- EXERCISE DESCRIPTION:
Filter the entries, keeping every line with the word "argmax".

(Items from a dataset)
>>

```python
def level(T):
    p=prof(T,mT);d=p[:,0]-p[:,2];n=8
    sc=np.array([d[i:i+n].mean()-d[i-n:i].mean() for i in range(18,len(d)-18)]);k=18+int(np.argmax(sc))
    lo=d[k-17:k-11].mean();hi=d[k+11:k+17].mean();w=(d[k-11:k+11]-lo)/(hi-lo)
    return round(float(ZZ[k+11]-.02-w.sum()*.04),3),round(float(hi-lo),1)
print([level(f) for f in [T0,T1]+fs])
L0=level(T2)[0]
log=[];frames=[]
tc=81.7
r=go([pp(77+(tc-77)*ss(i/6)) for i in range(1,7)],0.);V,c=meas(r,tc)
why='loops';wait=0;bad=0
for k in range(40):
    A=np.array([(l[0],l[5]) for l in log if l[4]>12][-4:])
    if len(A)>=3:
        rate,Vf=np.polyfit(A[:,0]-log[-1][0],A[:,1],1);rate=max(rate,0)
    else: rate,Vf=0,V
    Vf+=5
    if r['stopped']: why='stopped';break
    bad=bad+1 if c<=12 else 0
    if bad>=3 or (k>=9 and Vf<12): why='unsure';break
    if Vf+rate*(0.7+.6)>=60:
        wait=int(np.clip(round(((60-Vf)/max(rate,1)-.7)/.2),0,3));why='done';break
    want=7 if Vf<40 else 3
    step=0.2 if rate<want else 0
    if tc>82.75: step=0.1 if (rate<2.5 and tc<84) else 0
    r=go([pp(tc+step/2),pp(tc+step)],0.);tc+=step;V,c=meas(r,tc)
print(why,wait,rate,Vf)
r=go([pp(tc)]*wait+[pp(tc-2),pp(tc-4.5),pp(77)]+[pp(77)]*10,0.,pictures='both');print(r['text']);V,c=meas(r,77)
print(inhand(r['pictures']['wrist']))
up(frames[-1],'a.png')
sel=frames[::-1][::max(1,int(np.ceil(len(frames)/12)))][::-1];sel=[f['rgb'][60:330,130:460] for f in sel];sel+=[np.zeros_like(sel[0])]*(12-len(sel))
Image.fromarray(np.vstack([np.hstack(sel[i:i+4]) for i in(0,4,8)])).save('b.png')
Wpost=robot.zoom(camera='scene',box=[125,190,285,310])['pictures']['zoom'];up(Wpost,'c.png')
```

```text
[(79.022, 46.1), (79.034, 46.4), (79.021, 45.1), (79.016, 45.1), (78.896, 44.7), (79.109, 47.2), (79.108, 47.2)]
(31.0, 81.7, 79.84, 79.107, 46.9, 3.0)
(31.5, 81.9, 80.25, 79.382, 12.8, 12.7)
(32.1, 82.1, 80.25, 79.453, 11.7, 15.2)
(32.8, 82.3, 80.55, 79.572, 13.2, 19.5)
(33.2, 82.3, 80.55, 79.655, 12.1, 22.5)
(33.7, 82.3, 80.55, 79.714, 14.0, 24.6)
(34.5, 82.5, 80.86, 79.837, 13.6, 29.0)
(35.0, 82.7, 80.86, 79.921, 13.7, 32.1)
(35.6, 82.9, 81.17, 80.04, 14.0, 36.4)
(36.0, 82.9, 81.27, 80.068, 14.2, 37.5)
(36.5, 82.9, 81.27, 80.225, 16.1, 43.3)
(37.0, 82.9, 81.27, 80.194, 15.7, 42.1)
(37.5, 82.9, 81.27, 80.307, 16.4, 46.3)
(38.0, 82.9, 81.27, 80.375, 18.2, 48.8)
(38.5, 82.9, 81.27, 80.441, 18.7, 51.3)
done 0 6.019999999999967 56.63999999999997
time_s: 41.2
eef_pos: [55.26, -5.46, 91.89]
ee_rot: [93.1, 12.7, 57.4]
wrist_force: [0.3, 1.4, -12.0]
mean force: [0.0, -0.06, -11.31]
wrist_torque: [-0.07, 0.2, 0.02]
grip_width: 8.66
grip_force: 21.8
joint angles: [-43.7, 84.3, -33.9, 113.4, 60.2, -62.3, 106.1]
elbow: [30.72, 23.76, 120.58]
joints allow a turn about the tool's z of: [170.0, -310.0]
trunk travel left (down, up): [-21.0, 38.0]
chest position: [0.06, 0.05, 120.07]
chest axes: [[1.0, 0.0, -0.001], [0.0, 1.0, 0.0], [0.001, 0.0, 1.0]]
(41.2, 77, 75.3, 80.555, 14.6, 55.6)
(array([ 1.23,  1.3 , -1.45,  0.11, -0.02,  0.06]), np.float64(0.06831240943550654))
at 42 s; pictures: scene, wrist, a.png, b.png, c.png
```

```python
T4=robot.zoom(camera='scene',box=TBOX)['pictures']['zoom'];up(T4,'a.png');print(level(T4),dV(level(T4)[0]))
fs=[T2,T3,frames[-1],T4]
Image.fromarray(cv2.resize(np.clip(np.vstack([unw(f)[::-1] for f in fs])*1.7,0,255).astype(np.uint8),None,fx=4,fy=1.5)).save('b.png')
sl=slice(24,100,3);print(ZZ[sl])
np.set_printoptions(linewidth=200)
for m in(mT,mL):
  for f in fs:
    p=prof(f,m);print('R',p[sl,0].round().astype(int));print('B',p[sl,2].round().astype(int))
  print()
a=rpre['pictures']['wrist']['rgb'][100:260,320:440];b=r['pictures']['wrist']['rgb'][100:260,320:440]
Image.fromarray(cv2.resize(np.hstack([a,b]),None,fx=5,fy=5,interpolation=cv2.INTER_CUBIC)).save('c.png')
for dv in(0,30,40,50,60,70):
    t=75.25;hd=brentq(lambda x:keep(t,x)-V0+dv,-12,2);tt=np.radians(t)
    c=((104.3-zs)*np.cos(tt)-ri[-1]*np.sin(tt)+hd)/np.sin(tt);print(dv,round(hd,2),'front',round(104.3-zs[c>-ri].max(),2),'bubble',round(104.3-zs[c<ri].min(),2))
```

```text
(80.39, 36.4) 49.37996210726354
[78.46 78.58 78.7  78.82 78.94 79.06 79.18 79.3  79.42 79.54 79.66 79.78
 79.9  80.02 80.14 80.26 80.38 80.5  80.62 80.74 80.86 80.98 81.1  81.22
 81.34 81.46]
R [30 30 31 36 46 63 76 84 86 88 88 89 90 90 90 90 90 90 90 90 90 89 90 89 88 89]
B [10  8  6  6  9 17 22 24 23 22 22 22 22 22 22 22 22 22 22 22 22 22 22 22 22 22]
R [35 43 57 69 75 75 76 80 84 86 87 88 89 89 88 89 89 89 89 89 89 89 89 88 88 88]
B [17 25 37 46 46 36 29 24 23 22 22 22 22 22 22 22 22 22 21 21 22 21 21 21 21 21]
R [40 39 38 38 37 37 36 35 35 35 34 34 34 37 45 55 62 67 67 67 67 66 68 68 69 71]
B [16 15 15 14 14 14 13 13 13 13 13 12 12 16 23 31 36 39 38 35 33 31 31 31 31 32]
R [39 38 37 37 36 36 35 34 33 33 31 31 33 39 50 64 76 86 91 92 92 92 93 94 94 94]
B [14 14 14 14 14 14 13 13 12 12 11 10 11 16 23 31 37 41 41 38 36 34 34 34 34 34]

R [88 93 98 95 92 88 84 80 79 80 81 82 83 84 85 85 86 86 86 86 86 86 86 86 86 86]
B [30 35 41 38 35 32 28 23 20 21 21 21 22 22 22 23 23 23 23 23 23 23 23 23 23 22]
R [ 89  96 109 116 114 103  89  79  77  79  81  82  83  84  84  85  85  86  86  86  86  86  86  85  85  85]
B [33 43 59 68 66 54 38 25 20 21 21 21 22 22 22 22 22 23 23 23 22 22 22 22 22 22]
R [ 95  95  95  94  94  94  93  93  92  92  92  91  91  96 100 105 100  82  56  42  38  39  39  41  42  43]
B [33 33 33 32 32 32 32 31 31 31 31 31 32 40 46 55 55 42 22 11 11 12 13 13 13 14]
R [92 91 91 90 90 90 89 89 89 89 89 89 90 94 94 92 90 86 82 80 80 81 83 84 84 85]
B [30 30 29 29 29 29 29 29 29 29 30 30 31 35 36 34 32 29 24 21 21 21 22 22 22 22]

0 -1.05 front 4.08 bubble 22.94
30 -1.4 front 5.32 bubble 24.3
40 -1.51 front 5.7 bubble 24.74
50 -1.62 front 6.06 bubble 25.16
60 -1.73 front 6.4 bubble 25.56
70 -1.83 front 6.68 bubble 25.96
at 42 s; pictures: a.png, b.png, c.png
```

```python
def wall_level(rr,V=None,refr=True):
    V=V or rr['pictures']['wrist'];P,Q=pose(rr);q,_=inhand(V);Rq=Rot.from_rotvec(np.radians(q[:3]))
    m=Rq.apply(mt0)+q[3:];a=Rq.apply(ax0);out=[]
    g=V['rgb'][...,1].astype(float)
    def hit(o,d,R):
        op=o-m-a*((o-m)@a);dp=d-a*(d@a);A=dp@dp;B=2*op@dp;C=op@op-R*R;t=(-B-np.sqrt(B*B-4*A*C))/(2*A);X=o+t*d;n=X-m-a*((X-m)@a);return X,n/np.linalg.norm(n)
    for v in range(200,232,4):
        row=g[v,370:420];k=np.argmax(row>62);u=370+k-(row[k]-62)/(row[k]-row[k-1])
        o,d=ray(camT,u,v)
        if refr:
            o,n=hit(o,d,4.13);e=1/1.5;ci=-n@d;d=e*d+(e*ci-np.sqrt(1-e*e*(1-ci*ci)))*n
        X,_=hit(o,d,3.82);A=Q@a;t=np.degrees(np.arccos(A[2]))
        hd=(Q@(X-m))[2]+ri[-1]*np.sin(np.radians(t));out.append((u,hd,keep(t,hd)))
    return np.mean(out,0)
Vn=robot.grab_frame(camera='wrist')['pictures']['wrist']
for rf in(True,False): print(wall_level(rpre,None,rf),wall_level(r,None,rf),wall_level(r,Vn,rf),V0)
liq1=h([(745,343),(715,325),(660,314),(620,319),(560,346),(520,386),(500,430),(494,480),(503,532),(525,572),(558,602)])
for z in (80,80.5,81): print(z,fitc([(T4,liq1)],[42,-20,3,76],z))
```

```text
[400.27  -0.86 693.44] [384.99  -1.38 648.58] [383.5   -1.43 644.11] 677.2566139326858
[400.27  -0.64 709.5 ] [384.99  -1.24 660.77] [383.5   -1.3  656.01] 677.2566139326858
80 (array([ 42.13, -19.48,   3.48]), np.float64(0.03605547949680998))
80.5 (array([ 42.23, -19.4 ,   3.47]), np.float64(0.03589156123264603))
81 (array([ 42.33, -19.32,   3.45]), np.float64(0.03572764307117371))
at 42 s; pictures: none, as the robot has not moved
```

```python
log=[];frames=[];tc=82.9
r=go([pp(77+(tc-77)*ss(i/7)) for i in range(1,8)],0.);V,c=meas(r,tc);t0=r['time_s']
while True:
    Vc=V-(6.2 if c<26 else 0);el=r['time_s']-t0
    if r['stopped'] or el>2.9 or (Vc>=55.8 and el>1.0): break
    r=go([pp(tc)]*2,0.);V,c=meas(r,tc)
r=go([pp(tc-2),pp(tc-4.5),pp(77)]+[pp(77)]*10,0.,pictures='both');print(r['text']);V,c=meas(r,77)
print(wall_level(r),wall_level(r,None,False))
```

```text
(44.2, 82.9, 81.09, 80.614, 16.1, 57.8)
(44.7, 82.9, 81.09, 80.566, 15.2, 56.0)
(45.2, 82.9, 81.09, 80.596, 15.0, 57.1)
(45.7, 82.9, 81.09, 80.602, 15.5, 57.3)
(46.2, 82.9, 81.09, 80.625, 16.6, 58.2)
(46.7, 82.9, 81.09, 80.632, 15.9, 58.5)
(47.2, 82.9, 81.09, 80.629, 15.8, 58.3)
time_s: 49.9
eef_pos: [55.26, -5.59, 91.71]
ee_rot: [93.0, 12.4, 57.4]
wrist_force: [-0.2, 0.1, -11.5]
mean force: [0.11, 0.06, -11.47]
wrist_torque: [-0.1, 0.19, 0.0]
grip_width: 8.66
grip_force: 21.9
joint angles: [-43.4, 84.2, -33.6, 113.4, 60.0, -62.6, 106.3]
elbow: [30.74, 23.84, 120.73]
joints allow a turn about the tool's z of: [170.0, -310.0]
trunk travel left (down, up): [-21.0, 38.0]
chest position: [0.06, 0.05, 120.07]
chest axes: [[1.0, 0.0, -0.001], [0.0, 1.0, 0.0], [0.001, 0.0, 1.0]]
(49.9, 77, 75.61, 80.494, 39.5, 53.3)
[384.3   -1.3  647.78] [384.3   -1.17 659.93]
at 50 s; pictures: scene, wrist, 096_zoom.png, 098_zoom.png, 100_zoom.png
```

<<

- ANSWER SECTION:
    sc=np.array([d[i:i+n].mean()-d[i-n:i].mean() for i in range(18,len(d)-18)]);k=18+int(np.argmax(sc))
        row=g[v,370:420];k=np.argmax(row>62);u=370+k-(row[k]-62)/(row[k]-row[k-1])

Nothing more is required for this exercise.